Salı, Ağustos 30, 2011

d

mutfağın ortasında duran ayaklarının ahşapı sökülmüş masanın sağ kenarına oturduğunda önüne beyaz bir tabak, bir kahvaltı çatalı ve bıçağı kondu. iki elini omuzlarına doğru kaldırarak parmaklarını yarı yarıya kapattı; tezgahta tavayı karıştırmakla meşgul, beyaz gömleğinin kollarını dirseklerine kadar sıvamış adam rica ederim dedi. antrede uzanmış yatan köpeğin patileri taş zeminde küçük böcekler kıpırdıyormuş gibi sesler çıkararak ilerledi; yanındaki sandalyeye çıktı ve gözlerini gözlerine dikti.

Pazartesi, Ağustos 29, 2011

c

büyükçe bir fincana doldurduğu limon suyunu buzdolabından çıkarıp komodinin üzerinde duran suyla dolu bardağın içine iki çorba kaşığı ekledi. içtikten sonra suratı ekşidi, mutfaktan adının seslenildiğini duydu. koridorun ortasında tekrardan durdu, tavandan sarkan gül kurusu lambanın ipi gevşemişti. balkondan içeri giren köpeği antrenin taş zeminine uzandı. burnuna yanık kokusu gelince mutfağa doğru ilerlemeye başladı.

Cuma, Ağustos 26, 2011

b

tavanından tozlu bir avizenin sarktığı oturma odasında yatıyordu, televizyon kumandasını bozmuştu ve balkonda yeni sulanmış sardunyalardan gelen koku koyu renk parkeye uzanmış yatan köpeğini rahatsız ediyordu. köpek sokaktan gelen gülüşme sesleri duyunca balkondaki iskemlenin üzerine atlayıp havlamaya başladı, sardunyalar güneşte parlıyordu, doğruldu.

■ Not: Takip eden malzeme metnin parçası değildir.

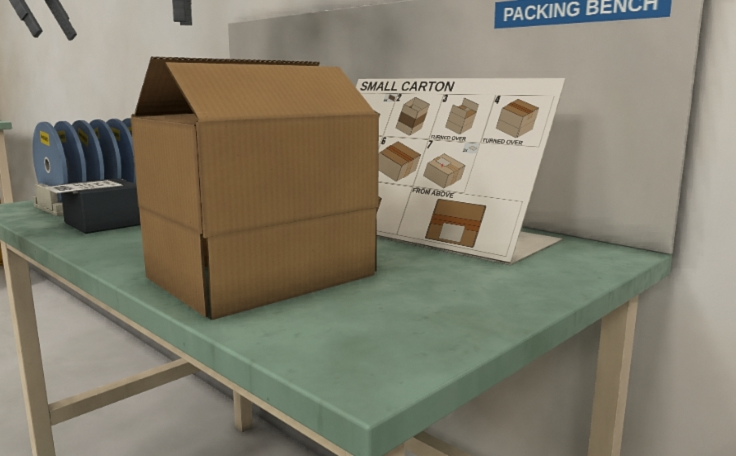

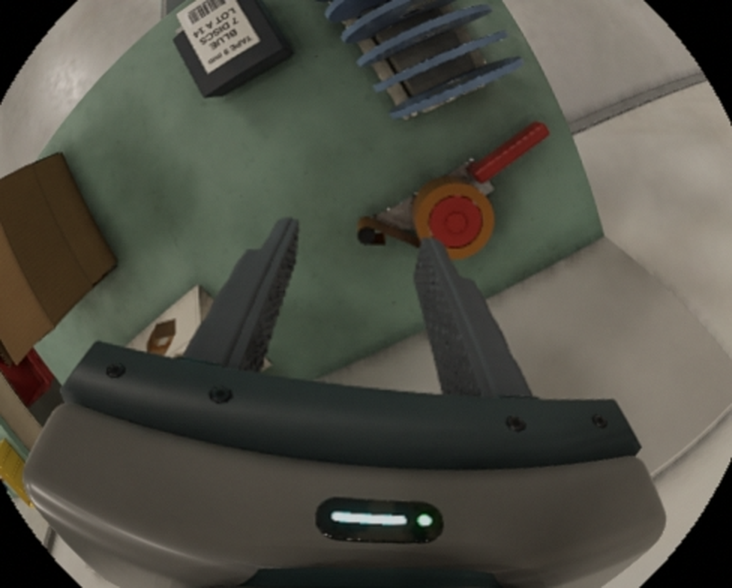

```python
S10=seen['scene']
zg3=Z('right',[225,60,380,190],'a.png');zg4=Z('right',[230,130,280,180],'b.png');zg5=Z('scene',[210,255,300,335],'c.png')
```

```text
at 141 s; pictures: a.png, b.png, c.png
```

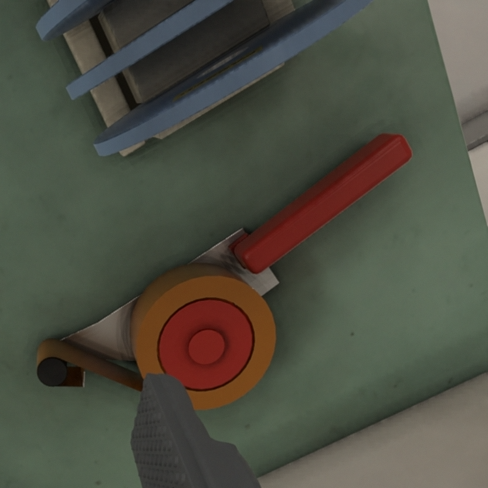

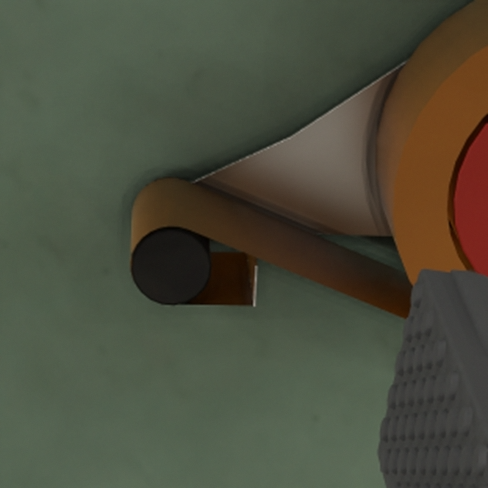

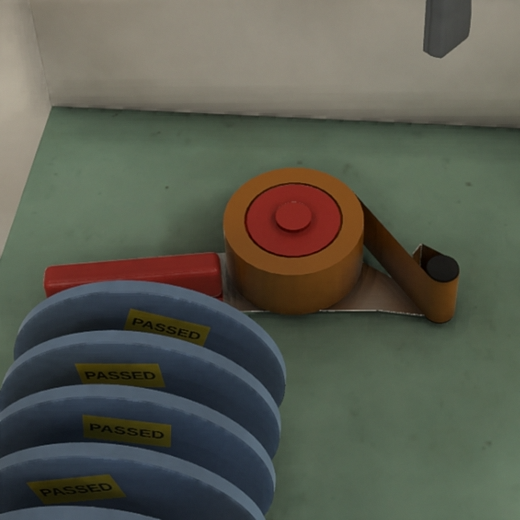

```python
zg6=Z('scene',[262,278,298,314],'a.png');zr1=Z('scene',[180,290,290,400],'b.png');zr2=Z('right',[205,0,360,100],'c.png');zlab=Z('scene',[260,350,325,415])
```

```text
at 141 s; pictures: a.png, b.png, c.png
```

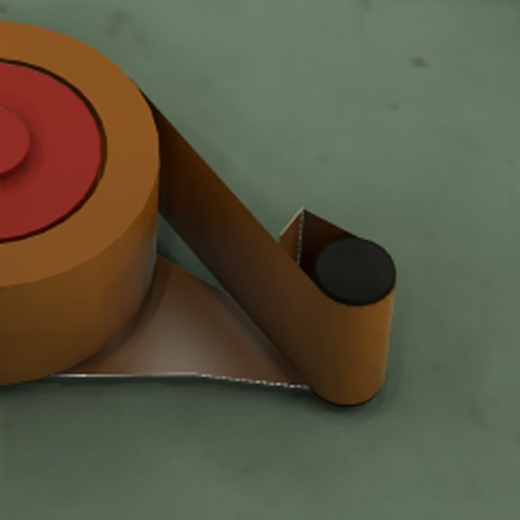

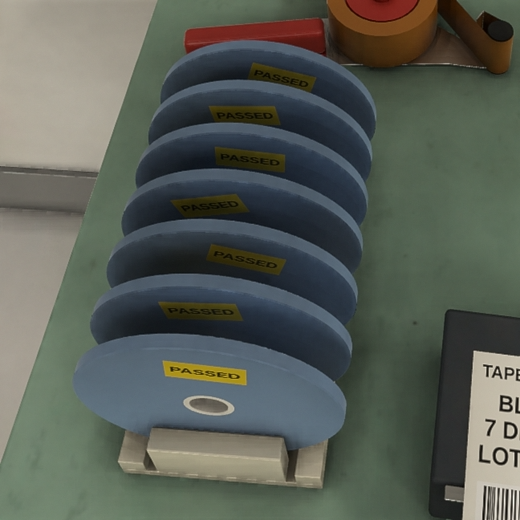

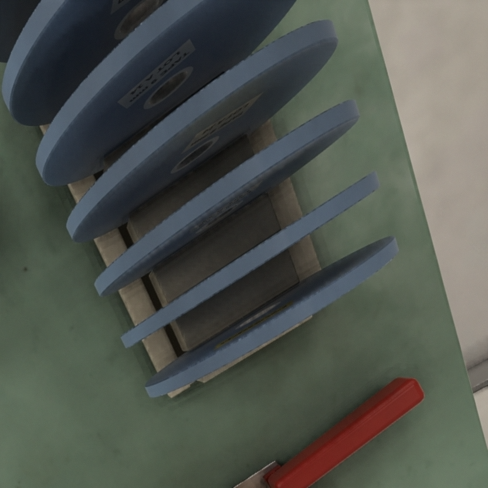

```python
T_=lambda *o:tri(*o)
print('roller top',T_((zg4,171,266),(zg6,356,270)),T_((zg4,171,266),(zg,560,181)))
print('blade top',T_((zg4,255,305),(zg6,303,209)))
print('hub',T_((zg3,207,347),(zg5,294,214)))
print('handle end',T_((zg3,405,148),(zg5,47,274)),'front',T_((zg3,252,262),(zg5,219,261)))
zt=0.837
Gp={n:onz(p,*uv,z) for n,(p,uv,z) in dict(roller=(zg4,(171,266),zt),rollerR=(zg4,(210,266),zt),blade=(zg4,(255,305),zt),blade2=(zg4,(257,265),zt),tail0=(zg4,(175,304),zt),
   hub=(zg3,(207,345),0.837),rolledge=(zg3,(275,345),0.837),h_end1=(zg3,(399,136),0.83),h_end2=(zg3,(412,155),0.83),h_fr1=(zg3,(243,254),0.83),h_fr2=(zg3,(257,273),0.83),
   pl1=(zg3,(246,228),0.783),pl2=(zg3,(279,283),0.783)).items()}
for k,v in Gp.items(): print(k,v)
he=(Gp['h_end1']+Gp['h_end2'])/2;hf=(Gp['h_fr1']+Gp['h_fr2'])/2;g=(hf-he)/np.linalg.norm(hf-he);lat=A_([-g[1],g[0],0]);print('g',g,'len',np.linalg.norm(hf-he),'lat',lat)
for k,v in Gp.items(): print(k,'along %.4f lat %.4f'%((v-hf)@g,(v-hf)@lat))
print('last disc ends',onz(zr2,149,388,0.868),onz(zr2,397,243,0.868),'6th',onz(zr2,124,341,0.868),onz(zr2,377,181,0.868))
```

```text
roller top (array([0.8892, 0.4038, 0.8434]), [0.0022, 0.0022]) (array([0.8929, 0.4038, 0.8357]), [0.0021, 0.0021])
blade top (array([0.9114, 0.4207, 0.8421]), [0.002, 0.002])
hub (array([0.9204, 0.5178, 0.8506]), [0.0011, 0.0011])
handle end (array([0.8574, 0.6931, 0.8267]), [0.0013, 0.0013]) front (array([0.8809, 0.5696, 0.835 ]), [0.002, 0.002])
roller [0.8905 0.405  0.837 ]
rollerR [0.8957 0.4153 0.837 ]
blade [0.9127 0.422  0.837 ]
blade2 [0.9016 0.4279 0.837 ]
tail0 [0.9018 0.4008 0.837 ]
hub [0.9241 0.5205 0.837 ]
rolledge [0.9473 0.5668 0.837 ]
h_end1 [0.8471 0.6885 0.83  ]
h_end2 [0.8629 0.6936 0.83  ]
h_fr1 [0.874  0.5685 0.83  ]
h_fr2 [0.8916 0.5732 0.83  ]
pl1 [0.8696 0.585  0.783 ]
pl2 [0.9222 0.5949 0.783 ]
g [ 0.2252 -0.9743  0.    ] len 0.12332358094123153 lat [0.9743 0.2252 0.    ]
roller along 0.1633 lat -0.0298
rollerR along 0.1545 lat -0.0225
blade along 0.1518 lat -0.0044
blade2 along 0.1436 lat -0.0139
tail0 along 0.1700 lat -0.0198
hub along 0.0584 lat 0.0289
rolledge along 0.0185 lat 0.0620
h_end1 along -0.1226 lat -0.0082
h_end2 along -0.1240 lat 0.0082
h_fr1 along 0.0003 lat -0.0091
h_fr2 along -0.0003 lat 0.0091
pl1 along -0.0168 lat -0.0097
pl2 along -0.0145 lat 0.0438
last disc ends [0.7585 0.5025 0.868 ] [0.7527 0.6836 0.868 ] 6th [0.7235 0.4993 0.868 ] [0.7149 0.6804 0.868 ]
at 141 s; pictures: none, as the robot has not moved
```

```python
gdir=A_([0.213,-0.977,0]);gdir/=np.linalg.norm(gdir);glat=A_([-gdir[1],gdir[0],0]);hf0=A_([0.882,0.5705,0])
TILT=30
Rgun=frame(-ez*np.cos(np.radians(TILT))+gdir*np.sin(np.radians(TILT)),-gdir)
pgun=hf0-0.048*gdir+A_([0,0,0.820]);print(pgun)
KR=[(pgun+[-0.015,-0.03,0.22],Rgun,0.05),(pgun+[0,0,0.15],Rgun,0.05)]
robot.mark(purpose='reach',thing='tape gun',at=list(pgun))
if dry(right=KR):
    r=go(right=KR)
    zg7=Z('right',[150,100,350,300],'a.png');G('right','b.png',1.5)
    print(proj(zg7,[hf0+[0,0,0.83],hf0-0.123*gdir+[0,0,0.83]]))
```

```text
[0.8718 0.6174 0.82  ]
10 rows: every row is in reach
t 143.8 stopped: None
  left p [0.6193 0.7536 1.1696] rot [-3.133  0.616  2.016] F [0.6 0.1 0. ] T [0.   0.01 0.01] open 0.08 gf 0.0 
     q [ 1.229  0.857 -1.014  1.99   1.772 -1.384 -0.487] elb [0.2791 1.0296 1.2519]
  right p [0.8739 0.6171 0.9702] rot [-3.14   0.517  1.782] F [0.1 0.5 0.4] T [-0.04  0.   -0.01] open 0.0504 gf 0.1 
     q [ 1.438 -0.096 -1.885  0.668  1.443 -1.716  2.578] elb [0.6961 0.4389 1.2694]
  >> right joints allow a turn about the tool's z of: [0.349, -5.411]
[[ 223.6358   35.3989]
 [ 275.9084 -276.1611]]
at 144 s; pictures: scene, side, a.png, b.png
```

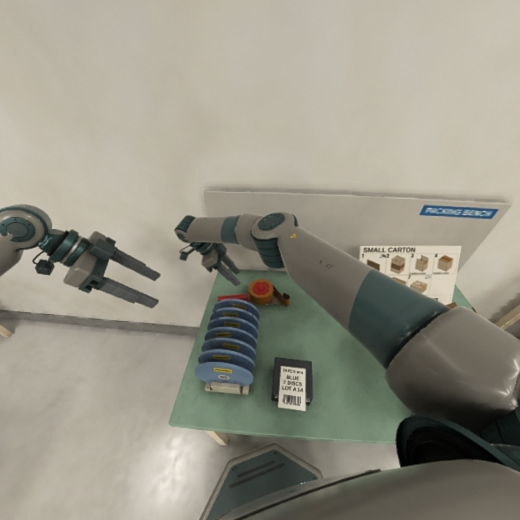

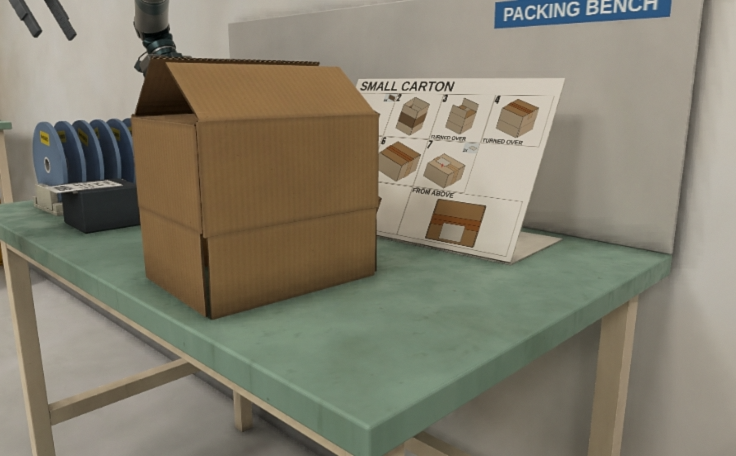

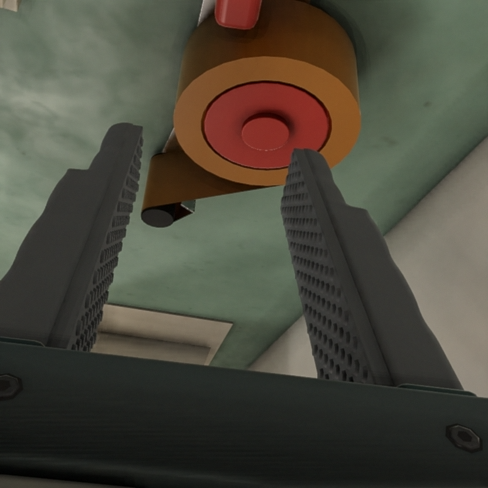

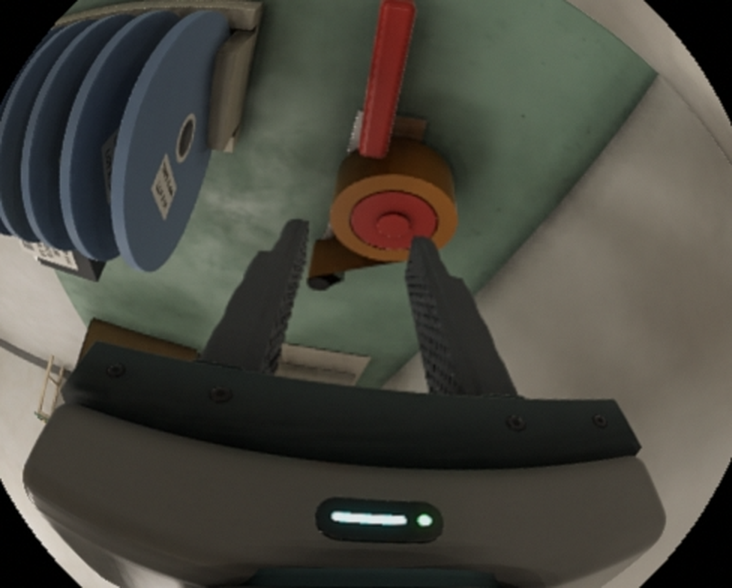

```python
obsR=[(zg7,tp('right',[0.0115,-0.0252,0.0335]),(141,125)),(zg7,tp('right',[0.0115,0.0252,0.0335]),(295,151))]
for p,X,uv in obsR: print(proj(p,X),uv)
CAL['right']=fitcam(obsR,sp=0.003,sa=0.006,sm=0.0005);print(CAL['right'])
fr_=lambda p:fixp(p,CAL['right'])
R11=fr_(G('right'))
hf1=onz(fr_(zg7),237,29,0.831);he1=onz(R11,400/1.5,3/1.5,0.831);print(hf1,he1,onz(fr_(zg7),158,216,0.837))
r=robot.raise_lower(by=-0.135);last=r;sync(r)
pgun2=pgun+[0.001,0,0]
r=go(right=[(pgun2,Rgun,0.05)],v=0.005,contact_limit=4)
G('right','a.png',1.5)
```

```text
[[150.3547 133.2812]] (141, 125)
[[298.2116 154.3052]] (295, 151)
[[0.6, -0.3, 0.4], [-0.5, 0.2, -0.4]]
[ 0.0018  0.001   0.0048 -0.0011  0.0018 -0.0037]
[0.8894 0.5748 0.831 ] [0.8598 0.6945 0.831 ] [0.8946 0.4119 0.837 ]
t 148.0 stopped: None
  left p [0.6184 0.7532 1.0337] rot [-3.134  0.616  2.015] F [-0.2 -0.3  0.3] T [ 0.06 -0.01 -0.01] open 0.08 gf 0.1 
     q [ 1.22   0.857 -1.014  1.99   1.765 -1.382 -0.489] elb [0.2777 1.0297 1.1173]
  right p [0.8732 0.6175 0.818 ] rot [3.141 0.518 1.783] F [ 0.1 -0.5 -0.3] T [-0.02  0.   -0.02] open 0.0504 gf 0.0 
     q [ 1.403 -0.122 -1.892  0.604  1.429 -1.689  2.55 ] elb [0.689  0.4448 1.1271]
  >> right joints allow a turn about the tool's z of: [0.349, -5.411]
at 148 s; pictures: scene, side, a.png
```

Perşembe, Ağustos 25, 2011

a

sabah balkonun tam karşısındaki zeytin ağacına tünemiş koca pençeli bir kuzgunun çığlıklarıyla ve mutfaktan gelen sivri biber kokusuyla uyandı, ışık fazla parlak değildi ve oda soğuktu, parmaklarını diş etlerine götürdü, pijamasının üstünü çıkardı ve banyoya gitti, kuzgun gagasıyla yaprakları koparıyordu ve sivri biber pişmeye devam ediyordu, koridorun ortasında durdu.